Opinion

As Mickey flirts with Garden Grove …

DOES DISNEY really have any ideas about bringing development to Garden Grove? (Flickr/William Showbridge).

Forgive me while I daydream for a bit ….

Disney, finally dissatisfied with Anaheim’s newfound resistance to being a company town, decides to aim the expansion of its expanding resort plans down Harbor Boulevard into Garden Grove, and further.

Considering the more cooperative spirit to be found in Garden Grove, and the interesting possibilities inherent in the OC Streetcar, the descendents of Mickey Mouse and Walt Disney embark on a new destination.

It uses its influence with the County of Orange and the Orange County Transit Authority to extend the OCStreetcar line – now planned to connect central Santa Ana to Garden Grove at Harbor Boulevard – all the way up Harbor to Chapman Avenue in the Big Strawberry, just a few hundred yards south of the Anaheim city limits.

In the meantime, it acquires the large Target store site at Chapman and Harbor for two more hotels – the same two currently planned for Anaheim, but not yet built.

The streetcar now connects from Santa Ana sufficiently far north to make much of Harbor Boulevard considerably more valuable. Some cheesy properties now utilized for used car sales and other marginal uses and such are snapped up by the Mouse and are transformed into a glittering urban pathway for entertainment and lodging.

But the big prize is even, well, bigger. Garden Grove owns (within Santa Ana city limits) the 100-acre Willowick Golf Course site on Fifth Avenue, which just happens now to have a station stop of the streetcar. Those two cities are now joined by Disney in an effort to find a higher, better use for allllll that open land right in the middle of Orange County.

Anaheim, stung by this turn of events, decides to drop its previous objections to a streetcar, and in a few years there’s a modern transit system that swooshes residents, tourists and shoppers from the OC’s new Oz (my name for the old golf course site) all the way to D-land, the Convention Center, Angel Stadium and more.

Prosperity reigns and The Big Strawberry is right smack dab in the middle of it.

OK, give me a second for my breathing to return to normal and me to reality …

By now, many of you have heard about the friction between Disney and Anaheim, and the suggestion that maybe the House The Mouse Built might be interested in taking its new business to Garden Grove.

It’s tough to know whether that’s a real possibility or just smoke to use as leverage in getting what it wants from our sister north of Katella. There are several bones of contention here, most principally the streetcar issue and the proposal to impose an $18 minimum wage for hotel (and certain other) workers.

For me, there’s an interesting moral conundrum at work.
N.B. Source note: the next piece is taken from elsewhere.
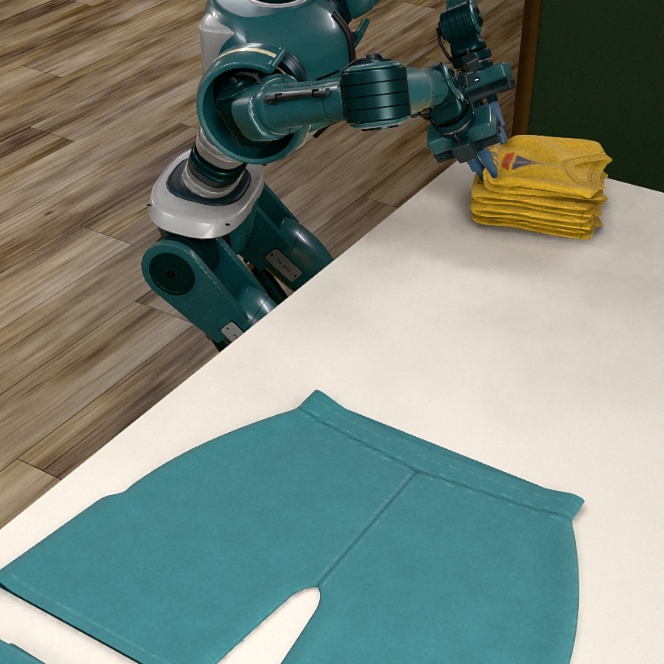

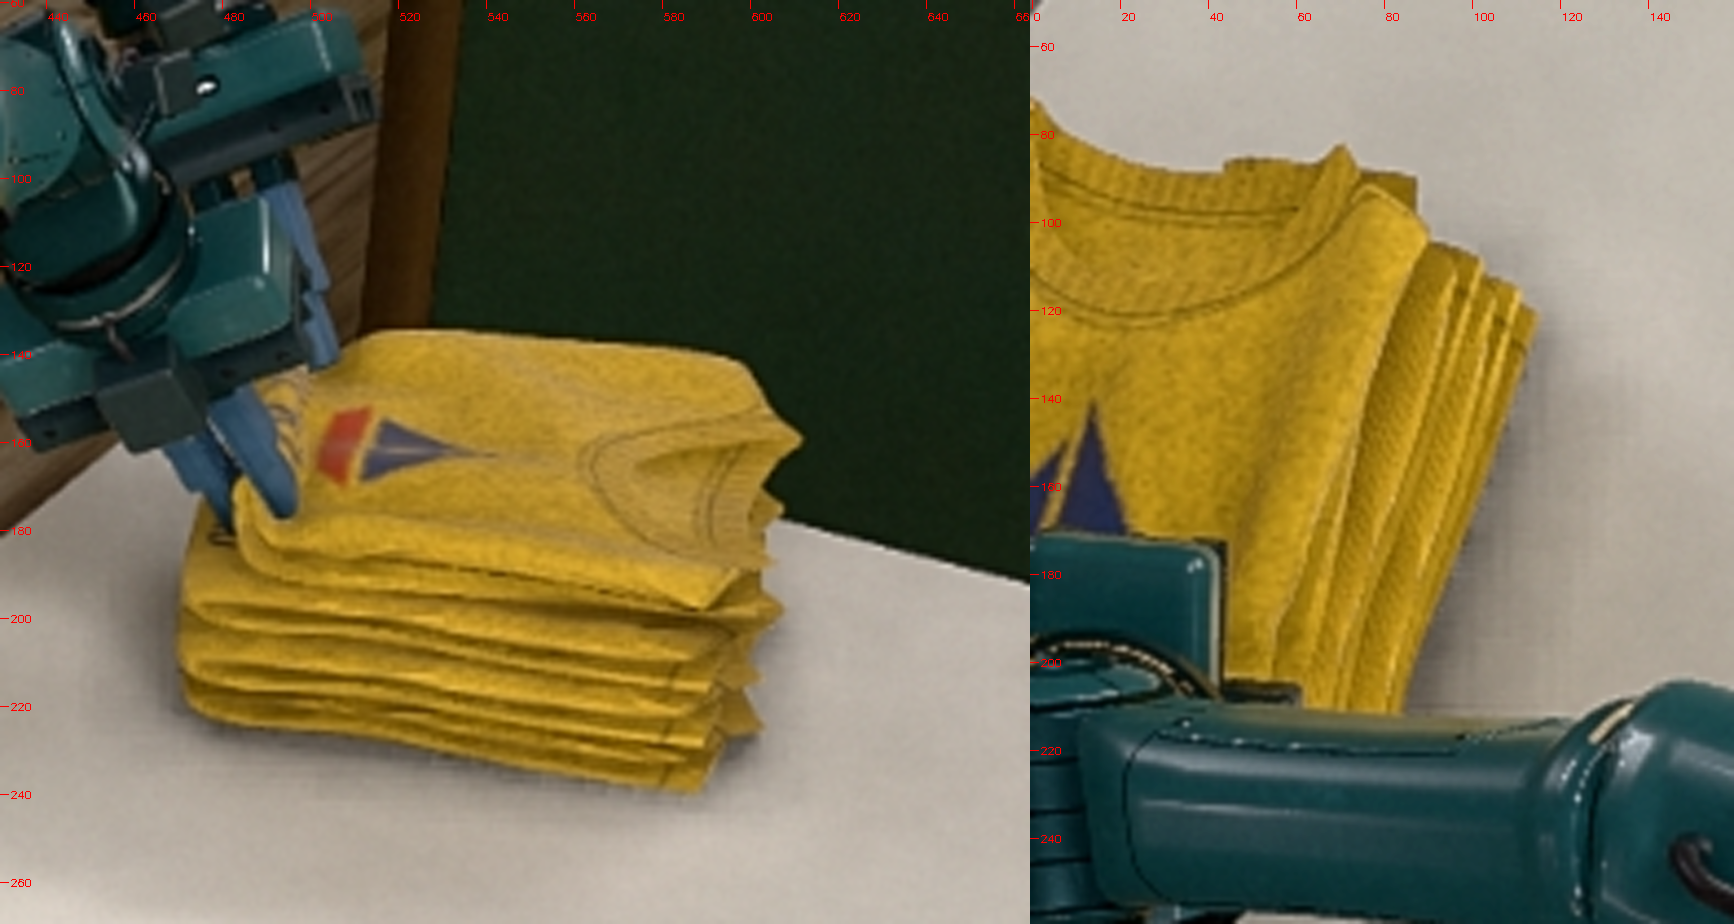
It’s the hotel workers who are pushing for the wage hike, and I have been a long-time union guy nearly all of my working life. I have been known to sing “Look for the Union Label” in the shower.

On the other hand, considering how Anaheim has sort of looked down on GG for half-a-century, and how Disney (which also owns ABC and ESPN, etc.) has – what’s the technical term? – Almost All The Money In the World – and that some of that might flow our way, well, you know . . .

It reminds me of the remark by radio personality Fibber McGee, who once said, “Politically I have my own ideas, but financially I’m non-partisan.”

Do I really want to beat the drum for labeling Garden Grove as the city with cut-rate wages? Do I really think this daydream might come true? Do we believe too much or too little?

Hard to say, but almost nothing has gotten me day-dreaming like this, this much, since the Mickey Mouse Club was in black and white.

Jim Tortolano’s Retorts appears every other week, usually on Wednesday. Full disclosure: Jim worked at D-land 1973-74 and was represented by the hotel workers union.